Measurement of Serum Estradiol Levels in Postmenopausal Women—Reply

Author Affiliations
 

Stephen J.LurieMD, PhD, Senior EditorIndividualAuthor

JAMA. 2002;288(4):450-451. doi:10.1001/jama.288.4.446

In Reply: We agree with Dr Stanczyk that it is preferable to measure very low levels of estradiol using assays that have a purification step and that have been tested for reproducibility at the very low levels of estradiol that we studied.
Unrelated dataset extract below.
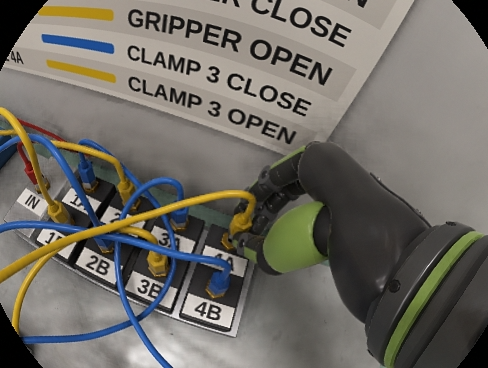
According to SciCor (Covance) Central Laboratory Services (Indianapolis, Ind), the double antibody method that we used is specific to estradiol: there is 12.5% cross-reactivity with estrone and no more than 6% cross-reactivity with other estrogen metabolites, and no significant cross-reactivity with nonestrogens. Nevertheless, these measurements were made nearly 8 years ago for the purpose of determining whether participants were postmenopausal. We took advantage of those existing data to test our hypotheses. If the estradiol assay had less than optimal reliability, this would add random error to the estradiol levels. This random error would have caused us to underestimate the magnitude of the associations between estradiol, raloxifene treatment, and breast cancer risk, and thus our estimates are probably conservative. We are in the process of confirming these observations using different validated and standardized ultrasensitive assays of estradiol in other randomized trials of selective estrogen receptor modulators. Until these results are available, we reiterate that it is premature for clinicians to base decisions about use of selective estrogen receptor modulators on routinely available measurements of estradiol.